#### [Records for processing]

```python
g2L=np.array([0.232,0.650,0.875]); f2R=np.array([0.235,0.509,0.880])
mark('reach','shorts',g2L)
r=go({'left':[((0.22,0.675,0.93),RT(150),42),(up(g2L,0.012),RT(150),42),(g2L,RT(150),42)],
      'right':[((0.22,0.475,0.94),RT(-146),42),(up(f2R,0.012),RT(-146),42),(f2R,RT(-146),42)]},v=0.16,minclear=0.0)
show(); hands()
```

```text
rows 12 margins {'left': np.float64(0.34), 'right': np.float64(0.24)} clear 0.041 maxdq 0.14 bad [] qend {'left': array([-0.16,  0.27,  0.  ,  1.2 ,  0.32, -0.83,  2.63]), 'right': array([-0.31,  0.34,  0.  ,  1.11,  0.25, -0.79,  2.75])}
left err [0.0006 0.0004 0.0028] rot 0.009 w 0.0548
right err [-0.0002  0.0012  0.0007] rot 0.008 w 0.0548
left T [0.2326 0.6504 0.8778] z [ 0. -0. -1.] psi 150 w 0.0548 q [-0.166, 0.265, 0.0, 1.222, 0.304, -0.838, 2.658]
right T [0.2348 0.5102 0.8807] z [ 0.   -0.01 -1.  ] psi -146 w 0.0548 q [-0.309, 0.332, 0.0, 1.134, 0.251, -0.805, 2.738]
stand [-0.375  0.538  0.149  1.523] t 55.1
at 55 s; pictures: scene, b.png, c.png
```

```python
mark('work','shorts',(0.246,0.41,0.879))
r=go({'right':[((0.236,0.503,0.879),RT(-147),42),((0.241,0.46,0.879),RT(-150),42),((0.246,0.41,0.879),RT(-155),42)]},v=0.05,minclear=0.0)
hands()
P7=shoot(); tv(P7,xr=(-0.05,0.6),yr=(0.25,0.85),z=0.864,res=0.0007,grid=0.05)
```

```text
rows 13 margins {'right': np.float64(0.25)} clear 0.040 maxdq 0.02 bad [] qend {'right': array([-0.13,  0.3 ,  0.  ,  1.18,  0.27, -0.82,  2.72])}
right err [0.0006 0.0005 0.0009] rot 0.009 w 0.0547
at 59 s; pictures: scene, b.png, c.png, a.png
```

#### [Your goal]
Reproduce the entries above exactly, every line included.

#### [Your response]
```python
g2L=np.array([0.232,0.650,0.875]); f2R=np.array([0.235,0.509,0.880])
mark('reach','shorts',g2L)
r=go({'left':[((0.22,0.675,0.93),RT(150),42),(up(g2L,0.012),RT(150),42),(g2L,RT(150),42)],
      'right':[((0.22,0.475,0.94),RT(-146),42),(up(f2R,0.012),RT(-146),42),(f2R,RT(-146),42)]},v=0.16,minclear=0.0)
show(); hands()
```

```text
rows 12 margins {'left': np.float64(0.34), 'right': np.float64(0.24)} clear 0.041 maxdq 0.14 bad [] qend {'left': array([-0.16,  0.27,  0.  ,  1.2 ,  0.32, -0.83,  2.63]), 'right': array([-0.31,  0.34,  0.  ,  1.11,  0.25, -0.79,  2.75])}
left err [0.0006 0.0004 0.0028] rot 0.009 w 0.0548
right err [-0.0002  0.0012  0.0007] rot 0.008 w 0.0548
left T [0.2326 0.6504 0.8778] z [ 0. -0. -1.] psi 150 w 0.0548 q [-0.166, 0.265, 0.0, 1.222, 0.304, -0.838, 2.658]
right T [0.2348 0.5102 0.8807] z [ 0.   -0.01 -1.  ] psi -146 w 0.0548 q [-0.309, 0.332, 0.0, 1.134, 0.251, -0.805, 2.738]
stand [-0.375  0.538  0.149  1.523] t 55.1
at 55 s; pictures: scene, b.png, c.png
```

```python
mark('work','shorts',(0.246,0.41,0.879))
r=go({'right':[((0.236,0.503,0.879),RT(-147),42),((0.241,0.46,0.879),RT(-150),42),((0.246,0.41,0.879),RT(-155),42)]},v=0.05,minclear=0.0)
hands()
P7=shoot(); tv(P7,xr=(-0.05,0.6),yr=(0.25,0.85),z=0.864,res=0.0007,grid=0.05)
```

```text
rows 13 margins {'right': np.float64(0.25)} clear 0.040 maxdq 0.02 bad [] qend {'right': array([-0.13,  0.3 ,  0.  ,  1.18,  0.27, -0.82,  2.72])}
right err [0.0006 0.0005 0.0009] rot 0.009 w 0.0547
at 59 s; pictures: scene, b.png, c.png, a.png
```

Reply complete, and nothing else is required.